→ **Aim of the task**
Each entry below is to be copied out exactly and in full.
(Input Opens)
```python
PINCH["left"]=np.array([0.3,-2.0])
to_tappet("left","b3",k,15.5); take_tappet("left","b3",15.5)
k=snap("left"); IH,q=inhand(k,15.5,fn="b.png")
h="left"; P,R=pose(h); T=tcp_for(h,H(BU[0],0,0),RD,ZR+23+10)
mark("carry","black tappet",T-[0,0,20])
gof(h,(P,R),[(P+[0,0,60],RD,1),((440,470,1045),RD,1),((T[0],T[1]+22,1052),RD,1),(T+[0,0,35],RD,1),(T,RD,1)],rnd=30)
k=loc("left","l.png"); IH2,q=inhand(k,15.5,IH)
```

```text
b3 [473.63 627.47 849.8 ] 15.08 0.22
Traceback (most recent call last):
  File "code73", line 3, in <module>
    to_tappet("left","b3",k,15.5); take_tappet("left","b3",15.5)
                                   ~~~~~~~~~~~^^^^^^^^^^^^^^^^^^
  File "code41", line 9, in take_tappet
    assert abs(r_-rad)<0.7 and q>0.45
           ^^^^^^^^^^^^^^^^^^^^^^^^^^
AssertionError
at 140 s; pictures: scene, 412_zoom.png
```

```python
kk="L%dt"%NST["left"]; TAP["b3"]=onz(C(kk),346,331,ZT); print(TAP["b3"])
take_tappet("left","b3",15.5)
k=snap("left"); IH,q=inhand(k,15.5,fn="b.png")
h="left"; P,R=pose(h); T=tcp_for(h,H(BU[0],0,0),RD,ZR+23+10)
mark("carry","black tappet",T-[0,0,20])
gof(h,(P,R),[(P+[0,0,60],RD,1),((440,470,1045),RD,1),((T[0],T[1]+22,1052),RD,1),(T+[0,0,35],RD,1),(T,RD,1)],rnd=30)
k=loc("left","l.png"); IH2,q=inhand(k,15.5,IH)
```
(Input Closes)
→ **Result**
```python
PINCH["left"]=np.array([0.3,-2.0])
to_tappet("left","b3",k,15.5); take_tappet("left","b3",15.5)
k=snap("left"); IH,q=inhand(k,15.5,fn="b.png")
h="left"; P,R=pose(h); T=tcp_for(h,H(BU[0],0,0),RD,ZR+23+10)
mark("carry","black tappet",T-[0,0,20])
gof(h,(P,R),[(P+[0,0,60],RD,1),((440,470,1045),RD,1),((T[0],T[1]+22,1052),RD,1),(T+[0,0,35],RD,1),(T,RD,1)],rnd=30)
k=loc("left","l.png"); IH2,q=inhand(k,15.5,IH)
```

```text
b3 [473.63 627.47 849.8 ] 15.08 0.22
Traceback (most recent call last):
  File "code73", line 3, in <module>
    to_tappet("left","b3",k,15.5); take_tappet("left","b3",15.5)
                                   ~~~~~~~~~~~^^^^^^^^^^^^^^^^^^
  File "code41", line 9, in take_tappet
    assert abs(r_-rad)<0.7 and q>0.45
           ^^^^^^^^^^^^^^^^^^^^^^^^^^
AssertionError
at 140 s; pictures: scene, 412_zoom.png
```

```python
kk="L%dt"%NST["left"]; TAP["b3"]=onz(C(kk),346,331,ZT); print(TAP["b3"])
take_tappet("left","b3",15.5)
k=snap("left"); IH,q=inhand(k,15.5,fn="b.png")
h="left"; P,R=pose(h); T=tcp_for(h,H(BU[0],0,0),RD,ZR+23+10)
mark("carry","black tappet",T-[0,0,20])
gof(h,(P,R),[(P+[0,0,60],RD,1),((440,470,1045),RD,1),((T[0],T[1]+22,1052),RD,1),(T+[0,0,35],RD,1),(T,RD,1)],rnd=30)
k=loc("left","l.png"); IH2,q=inhand(k,15.5,IH)
```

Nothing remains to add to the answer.